As modern research has shown, in the case of obsessive-compulsive disorder, anxiety disorder, sleep disorder and depression, group therapy can be just as successful as individual therapy, as those affected realize that they are no exception with their problems and can find themselves in the reports of the other group participants.

Obsessive-compulsive disorders, anxiety disorders and sleep disorders arise in the same way, but differ in the method of how those affected deal with their childhood experiences and the nature of the echo chamber they have formed. Most of these diseases can be mastered by group therapy, as long as there is no serious pathological entanglement with the natural survival program of panic (flight) and allergic reaction (attack), which can lead to sudden uncontrollable claustrophobic bouts of fear or irascible outbursts.

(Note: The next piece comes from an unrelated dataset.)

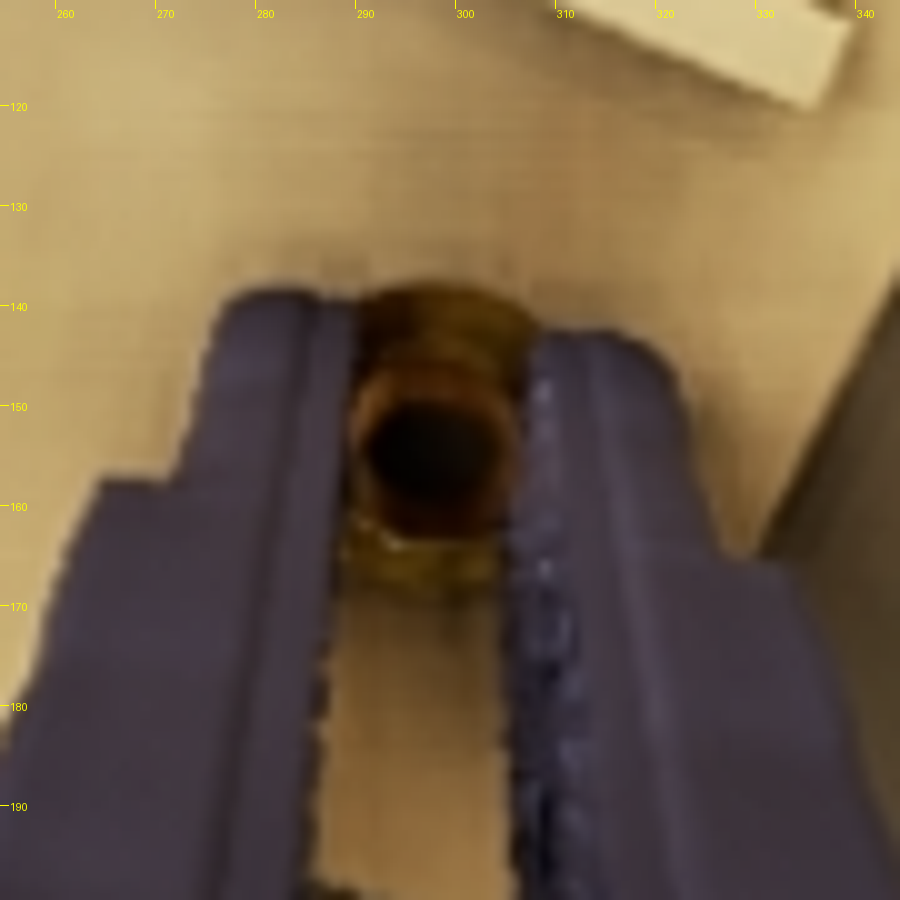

Depressive illness is a special case, as the correspondingly developed echo chamber transforms the natural alternating rhythm of activity and passivity into a supernatural, bottomless alternating polarity of the manic and depressive kind for a specific reason. In this regard, it can be helpful to understand that many depressive illnesses are caused by a constant childhood overload by parents and acquaintances, which is not uncommon in a supernaturally acting capitalist meritocracy. Many depressive moods are therefore a consequence of a chronic self-overtaxing the origins of which must be traced back and clarified so that the standards of those affected with regard to their performance are once again within the natural framework. The self-overtaxing that usually underlies depression can occur in a relatively invisible mental and emotional way or in a visible physical way, which is why it is necessary to la closer look at all potential sources of depression. Even seemingly "harmless" internalized demands can be the source of depression.

Many people today lack binding empathic contact with other people, which is why group therapy usually has a fundamentally positive effect on the mental state of the participants. Such an effect can occur above all if the group leader primarily accompanies the group and only intervenes in a controlling manner when this proves to be necessary. As in the natural striving of man for a committed, symbiotic community, the striving for healing also takes place from within the human nature and often follows winding paths. It is therefore conducive to a group therapy if the members trust in the natural healing powers of human nature.

This basically applies to any group therapy, so that even open therapy groups for addictions can achieve good success. Many of today's culture-related addiction developments are caused by natural human needs that cannot be fulfilled. As a result, quite a few people have the deceptive hope of finding their fulfillment through a "redeeming" substitute action. In this way, a vicious circle of a futile more and more of the same "redeeming" substitute action arises, in the course of which the dose of the material or the non-material drugs, such as gambling addiction, is increasingly forced. It is well known that the dose makes the poison, so every addiction development reaches the point at some point where it becomes destructive.If a person succeeds in ending an addictive behavior without being able to satisfy the underlying unfulfilled natural needs in an appropriate way at the same time, there is usually a shift from the old addiction habit to a new addiction habit, e.g. from cigarettes to sweets. Also in this case, group therapy can be helpful because it is defusing the fundamental peoples lack of binding empathic relationships within everyday cultural life.